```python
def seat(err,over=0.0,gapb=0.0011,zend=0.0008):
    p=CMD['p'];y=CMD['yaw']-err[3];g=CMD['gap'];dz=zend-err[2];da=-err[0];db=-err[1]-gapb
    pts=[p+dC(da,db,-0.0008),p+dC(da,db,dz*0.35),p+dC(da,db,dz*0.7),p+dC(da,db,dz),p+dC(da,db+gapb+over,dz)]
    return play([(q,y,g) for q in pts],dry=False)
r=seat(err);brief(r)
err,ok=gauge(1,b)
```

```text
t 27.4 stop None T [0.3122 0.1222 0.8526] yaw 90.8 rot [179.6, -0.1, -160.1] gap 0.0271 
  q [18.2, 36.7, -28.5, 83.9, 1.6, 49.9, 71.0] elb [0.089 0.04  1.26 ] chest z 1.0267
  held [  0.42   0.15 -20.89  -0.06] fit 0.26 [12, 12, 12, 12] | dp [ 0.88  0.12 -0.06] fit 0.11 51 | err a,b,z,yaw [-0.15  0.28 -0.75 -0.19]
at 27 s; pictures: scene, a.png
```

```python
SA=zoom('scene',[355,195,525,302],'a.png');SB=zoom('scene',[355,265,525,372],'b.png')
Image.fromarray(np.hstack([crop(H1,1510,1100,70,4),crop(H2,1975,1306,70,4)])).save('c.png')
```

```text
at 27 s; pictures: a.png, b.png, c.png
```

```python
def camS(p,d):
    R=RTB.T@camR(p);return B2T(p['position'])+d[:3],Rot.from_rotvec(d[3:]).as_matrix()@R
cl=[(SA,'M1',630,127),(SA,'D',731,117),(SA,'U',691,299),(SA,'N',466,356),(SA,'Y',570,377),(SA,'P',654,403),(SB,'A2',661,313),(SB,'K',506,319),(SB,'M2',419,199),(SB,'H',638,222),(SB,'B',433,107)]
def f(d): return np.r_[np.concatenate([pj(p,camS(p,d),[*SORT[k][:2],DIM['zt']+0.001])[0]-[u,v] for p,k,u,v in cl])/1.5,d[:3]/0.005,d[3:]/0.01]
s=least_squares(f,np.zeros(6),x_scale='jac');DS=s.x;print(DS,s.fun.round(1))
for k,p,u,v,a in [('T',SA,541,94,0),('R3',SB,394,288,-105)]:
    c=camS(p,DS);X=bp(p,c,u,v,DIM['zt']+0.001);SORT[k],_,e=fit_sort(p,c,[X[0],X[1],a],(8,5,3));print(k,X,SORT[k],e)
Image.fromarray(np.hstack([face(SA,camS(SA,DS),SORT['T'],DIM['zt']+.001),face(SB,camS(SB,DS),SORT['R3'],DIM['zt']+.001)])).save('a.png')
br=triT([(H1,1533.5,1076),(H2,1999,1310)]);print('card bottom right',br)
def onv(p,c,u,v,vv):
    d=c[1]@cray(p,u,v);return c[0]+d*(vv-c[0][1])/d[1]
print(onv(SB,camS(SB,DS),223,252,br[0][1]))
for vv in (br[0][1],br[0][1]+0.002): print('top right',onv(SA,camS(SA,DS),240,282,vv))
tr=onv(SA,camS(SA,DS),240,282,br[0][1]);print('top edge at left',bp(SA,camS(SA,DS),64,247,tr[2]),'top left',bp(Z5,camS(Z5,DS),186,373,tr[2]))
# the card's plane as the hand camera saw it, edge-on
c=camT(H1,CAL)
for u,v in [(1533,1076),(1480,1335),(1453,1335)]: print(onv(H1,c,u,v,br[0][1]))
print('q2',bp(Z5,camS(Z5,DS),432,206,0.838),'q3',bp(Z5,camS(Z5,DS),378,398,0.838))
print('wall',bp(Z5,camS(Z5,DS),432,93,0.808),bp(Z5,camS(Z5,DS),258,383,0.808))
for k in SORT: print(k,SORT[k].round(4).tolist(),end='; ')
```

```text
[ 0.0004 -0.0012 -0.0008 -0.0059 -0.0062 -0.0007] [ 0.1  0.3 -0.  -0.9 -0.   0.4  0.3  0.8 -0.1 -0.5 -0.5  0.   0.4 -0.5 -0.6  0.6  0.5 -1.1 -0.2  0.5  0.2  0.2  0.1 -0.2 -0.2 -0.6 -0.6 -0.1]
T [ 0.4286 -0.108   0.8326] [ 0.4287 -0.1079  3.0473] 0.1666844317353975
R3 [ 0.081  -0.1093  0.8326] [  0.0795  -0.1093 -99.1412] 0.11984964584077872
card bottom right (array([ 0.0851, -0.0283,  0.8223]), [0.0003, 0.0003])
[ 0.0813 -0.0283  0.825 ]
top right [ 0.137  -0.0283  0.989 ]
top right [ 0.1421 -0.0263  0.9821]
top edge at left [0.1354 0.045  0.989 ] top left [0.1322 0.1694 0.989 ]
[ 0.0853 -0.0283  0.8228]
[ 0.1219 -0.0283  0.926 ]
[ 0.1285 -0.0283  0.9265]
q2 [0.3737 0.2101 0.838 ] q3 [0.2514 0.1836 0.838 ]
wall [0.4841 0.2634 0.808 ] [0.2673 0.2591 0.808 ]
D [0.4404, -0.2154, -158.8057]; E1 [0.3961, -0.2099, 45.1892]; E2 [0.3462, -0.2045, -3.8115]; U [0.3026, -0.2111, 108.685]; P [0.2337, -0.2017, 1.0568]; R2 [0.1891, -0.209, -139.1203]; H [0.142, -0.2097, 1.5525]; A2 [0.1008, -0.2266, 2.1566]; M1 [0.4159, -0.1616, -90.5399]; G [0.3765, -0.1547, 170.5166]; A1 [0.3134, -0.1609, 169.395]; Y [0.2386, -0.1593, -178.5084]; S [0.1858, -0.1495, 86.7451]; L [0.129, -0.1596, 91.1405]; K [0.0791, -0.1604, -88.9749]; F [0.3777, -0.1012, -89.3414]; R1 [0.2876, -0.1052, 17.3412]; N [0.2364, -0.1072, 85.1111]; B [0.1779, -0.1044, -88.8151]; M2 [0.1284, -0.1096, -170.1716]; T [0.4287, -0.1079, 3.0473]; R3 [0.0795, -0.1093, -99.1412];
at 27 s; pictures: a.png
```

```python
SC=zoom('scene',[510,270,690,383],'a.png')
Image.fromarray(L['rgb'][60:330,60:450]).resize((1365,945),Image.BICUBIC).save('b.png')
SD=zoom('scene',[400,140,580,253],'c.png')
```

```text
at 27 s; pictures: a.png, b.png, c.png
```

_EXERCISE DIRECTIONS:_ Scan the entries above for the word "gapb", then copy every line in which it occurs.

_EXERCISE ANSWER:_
def seat(err,over=0.0,gapb=0.0011,zend=0.0008):
    p=CMD['p'];y=CMD['yaw']-err[3];g=CMD['gap'];dz=zend-err[2];da=-err[0];db=-err[1]-gapb
    pts=[p+dC(da,db,-0.0008),p+dC(da,db,dz*0.35),p+dC(da,db,dz*0.7),p+dC(da,db,dz),p+dC(da,db+gapb+over,dz)]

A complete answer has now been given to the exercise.